Video revela tortura a detenido en la Procuraduría del Estado de México

Un video enviado a este Sitio a través de Mexicoleaks muestra a Silverio Rodríguez Martínez siendo asfixiado y sometido por agentes. Aristegui Noticias pidió a la PGR confirmar ,oficialmente, la identidad de un agente de la PGR que participa en la escena . A pesar de que no fue confirmada, oficialmente, dicha identidad, la PGR si informó a este medio que el agente Pedro Velazco Estrada fue separado de su cargo ayer por"... sospechas en la comisión del delito".

tortura


Sebastián Barragán y Rafael Cabrera / Unidad investigaciones especiales
Elementos de la Procuraduría General de Justicia del Estado de México (PGJEM) torturaron a un hombre acusado de los delitos de secuestro, homicidio, extorsión y narcomenudeo cuya detención se anunció en abril de 2014.
Un video enviado a Aristegui Noticias mediante Mexicoleaks, la plataforma segura para compartir información entre ciudadanos y periodistas, muestra al detenido siendo asfixiado con una bolsa de plástico en la cabeza y sometido por varios agentes judiciales mexiquenses.
La persona anónima que envió el video señaló la identidad de un elemento de la PGJEM del área de inteligencia, Pedro Velazco Estrada, quien desde agosto de 2015 fue contratado por la Procuraduría General de la República (PGR).
El pasado jueves en la noche, la PGR informó a este medio que no podía corroborar la identidad del funcionario debido a que no tenía registros gráficos de él y a que necesitaba un peritaje para hacerlo. Sin embargo, la noche de este viernes informó que lo había separado de su cargo ante la sospecha de que estuviera involucrado en este crimen.
Velazco Estrada fue director de Operaciones Especiales de la Procuraduría mexiquense entre 2009 y 2015. En agosto de 2015 fue registrado como director de área de la Policía Federal Ministerial de la Procuraduría General de la República (PGR), según se aprecia en su declaración patrimonial.
La víctima de tortura es Silverio Rodríguez Martínez, quien fue presentado por la Procuraduría mexiquense como miembro de una banda de al menos 12 sujetos que delinquía en los municipios de Jilotepec y Chapa de Mota, el 9 de abril de 2014.
La captura del presunto delincuente fue anunciada por el entonces procurador del Estado de México, Miguel Ángel Contreras Nieto, en conferencia de prensa en la ciudad de Toluca.
El procurador presentó una foto del presunto delincuente escoltado por dos policías ministeriales. En la imagen llevaba una camisa azul de manga corta abrochada sólo de un botón a la altura del pecho.
En el video que recibió Aristegui Noticias se aprecia al mismo hombre sentado y esposado con las manos en la espalda en una pequeña oficina; viste la misma camisa e igualmente abotonada.

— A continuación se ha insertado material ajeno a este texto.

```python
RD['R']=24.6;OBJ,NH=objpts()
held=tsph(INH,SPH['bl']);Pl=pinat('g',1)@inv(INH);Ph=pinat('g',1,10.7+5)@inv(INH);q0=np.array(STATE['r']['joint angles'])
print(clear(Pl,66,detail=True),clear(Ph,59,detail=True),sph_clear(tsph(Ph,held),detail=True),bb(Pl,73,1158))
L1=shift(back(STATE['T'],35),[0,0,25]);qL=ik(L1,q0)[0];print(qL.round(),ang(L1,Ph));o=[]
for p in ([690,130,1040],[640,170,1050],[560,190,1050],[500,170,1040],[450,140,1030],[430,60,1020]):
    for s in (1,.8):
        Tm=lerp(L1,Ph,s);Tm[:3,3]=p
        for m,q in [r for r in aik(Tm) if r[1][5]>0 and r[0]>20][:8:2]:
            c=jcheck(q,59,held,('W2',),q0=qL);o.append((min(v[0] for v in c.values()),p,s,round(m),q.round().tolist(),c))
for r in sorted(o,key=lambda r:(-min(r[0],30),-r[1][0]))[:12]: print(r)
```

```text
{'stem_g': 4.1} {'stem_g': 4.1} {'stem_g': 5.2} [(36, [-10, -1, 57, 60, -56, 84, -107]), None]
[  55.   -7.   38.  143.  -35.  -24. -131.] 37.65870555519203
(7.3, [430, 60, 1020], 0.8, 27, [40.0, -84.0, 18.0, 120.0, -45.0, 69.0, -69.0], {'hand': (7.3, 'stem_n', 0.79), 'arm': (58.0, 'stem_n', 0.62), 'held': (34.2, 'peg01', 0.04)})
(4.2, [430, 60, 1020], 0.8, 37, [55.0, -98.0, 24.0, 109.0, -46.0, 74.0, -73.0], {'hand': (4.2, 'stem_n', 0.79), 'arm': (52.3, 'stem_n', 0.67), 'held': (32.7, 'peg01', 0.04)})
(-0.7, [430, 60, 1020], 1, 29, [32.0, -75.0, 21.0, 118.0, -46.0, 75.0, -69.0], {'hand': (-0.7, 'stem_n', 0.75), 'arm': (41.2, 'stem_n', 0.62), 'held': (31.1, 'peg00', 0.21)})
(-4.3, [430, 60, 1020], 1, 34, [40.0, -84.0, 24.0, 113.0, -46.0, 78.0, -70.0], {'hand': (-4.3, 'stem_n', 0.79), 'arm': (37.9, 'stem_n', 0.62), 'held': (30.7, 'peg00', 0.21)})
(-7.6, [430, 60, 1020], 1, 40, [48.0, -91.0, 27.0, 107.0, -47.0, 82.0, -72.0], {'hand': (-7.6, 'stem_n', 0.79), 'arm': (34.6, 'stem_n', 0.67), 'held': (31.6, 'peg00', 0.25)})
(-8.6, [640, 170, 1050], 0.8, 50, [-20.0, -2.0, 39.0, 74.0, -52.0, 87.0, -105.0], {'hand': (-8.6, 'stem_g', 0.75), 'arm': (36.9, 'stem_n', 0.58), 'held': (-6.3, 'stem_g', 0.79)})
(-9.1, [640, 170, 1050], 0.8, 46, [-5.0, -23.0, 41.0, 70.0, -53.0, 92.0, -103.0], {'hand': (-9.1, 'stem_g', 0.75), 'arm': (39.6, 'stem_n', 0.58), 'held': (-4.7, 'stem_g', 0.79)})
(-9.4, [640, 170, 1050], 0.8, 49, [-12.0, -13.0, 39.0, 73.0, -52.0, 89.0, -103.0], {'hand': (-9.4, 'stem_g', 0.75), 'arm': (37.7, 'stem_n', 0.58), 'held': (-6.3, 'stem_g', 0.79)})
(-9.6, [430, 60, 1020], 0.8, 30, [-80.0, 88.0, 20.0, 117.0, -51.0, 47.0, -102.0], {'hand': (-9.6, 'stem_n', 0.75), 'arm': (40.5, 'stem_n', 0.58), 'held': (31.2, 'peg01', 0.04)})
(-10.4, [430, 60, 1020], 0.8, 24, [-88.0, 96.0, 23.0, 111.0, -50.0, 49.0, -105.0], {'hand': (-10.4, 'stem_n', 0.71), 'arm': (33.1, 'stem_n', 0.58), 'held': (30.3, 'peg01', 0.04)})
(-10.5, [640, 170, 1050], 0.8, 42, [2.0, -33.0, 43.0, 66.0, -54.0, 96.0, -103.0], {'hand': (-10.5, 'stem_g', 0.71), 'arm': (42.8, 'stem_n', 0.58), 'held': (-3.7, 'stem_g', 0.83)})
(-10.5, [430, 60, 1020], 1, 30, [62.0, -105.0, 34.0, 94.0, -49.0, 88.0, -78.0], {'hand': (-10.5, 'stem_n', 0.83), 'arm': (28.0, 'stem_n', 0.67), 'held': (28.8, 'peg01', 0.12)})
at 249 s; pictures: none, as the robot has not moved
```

Frente a él se aprecia un escritorio y lo rodean al menos seis funcionarios de la procuraduría mexiquense.
Uno de los servidores públicos, alto y fornido, lleva una chamarra negra con las siglas “PGJEM” en la espalda.
Este funcionario golpea al detenido en la cabeza y, tras un corte en el video, le coloca una bolsa de plástico en la cabeza, la aprieta en el cuello y tira hacia abajo.
La operación se repite al menos una vez más, como se ve en el video enviado.
Mientras el hombre se asfixia los otros seis funcionarios de la procuraduría se acercan a la silla del detenido para someterlo.
En el video se ve que dos elementos de la PGJEM llevan cámaras de video y audio, las cuales acercan al detenido mientras realizan los actos de tortura.
Las imágenes mostradas en la conferencia de la Procuraduría no permiten saber si el detenido fue torturado antes o después de la conferencia de prensa.
La Procuraduría del Estado de México quedó en entregar una versión sobre estos hechos desde la mañana del jueves, pero hasta ahora no ha entregado ninguna respuesta.

Tortura generalizada

El director ejecutivo de la Comisión Mexicana de Defensa y Promoción de los Derechos Humanos (CMDPDH), José Antonio Guevara, afirmó que todos los indicios confirman que la tortura es una práctica generalizada que realizan todas las policías del país para investigar delitos o mientras realizan tareas de seguridad pública.
El abogado coincide con el relator especial sobre tortura de Naciones Unidas, Juan Méndez, quien señaló que México es un país donde se presenta la tortura generalizada bajo un esquema de impunidad.
Un documento de la CMDPDH afirma que la tortura se presenta cuando un servidor público, ya sea por la acción u omisión, causa dolor físico o moral a un ciudadano, sin importar cuál sea la finalidad de este acto.
José Antonio Guevara dijo que este tipo de actos se utilizan para lograr confesiones autoincriminatorias, para señalar a otros presuntos delincuentes, sacar información de “inteligencia” o simplemente para castigar a los detenidos.
Entre 2007 y 2014 se iniciaron 4 mil 133 quejas por tortura ante organismos de derechos humanos en los estados de la República, pero se estima que en 92.3 por ciento de los casos no se presentó la denuncia ante Ministerio Público, sobre todo por la pérdida de tiempo y desconfianza en la autoridad, dice el documento de la CMDPDH.
Por otro lado, a nivel federal se registraron 4 mil 55 denuncias de diciembre de 2006 a octubre de 2014.
Guevara dijo que la tortura también es una práctica sistematizada, pues han detectado los mismos comportamientos de autoridades para incriminar a detenidos e incluso para garantizar la impunidad de los funcionarios.
El coordinador del Colectivo contra la Tortura y la Impunidad, Javier Enríquez Sam,  sostuvo que las autoridades no deben caer en actos delincuenciales mientras investigan delitos, porque eso únicamente sirve para escalar la violencia.
Sostuvo que los casos de tortura aumentaron en los sexenios de Felipe Calderón y Enrique Peña Nieto, aunque no necesariamente por la lucha contra el crimen organizado sino en prácticamente todas las actuaciones de policías y ministerios públicos.
Afirmó que la Ley General para Prevenir, Investigar y Sancionar la Tortura y Otros  Tratos o Penas Crueles, Inhumanas o Degradantes que se discute en el Congreso no adopta las mejores prácticas internacionales, toda vez que algunos casos podrían reclasificarse como malos tratos, lo que disminuiría el castigo a los culpables y desviar la atención sobre este fenómeno.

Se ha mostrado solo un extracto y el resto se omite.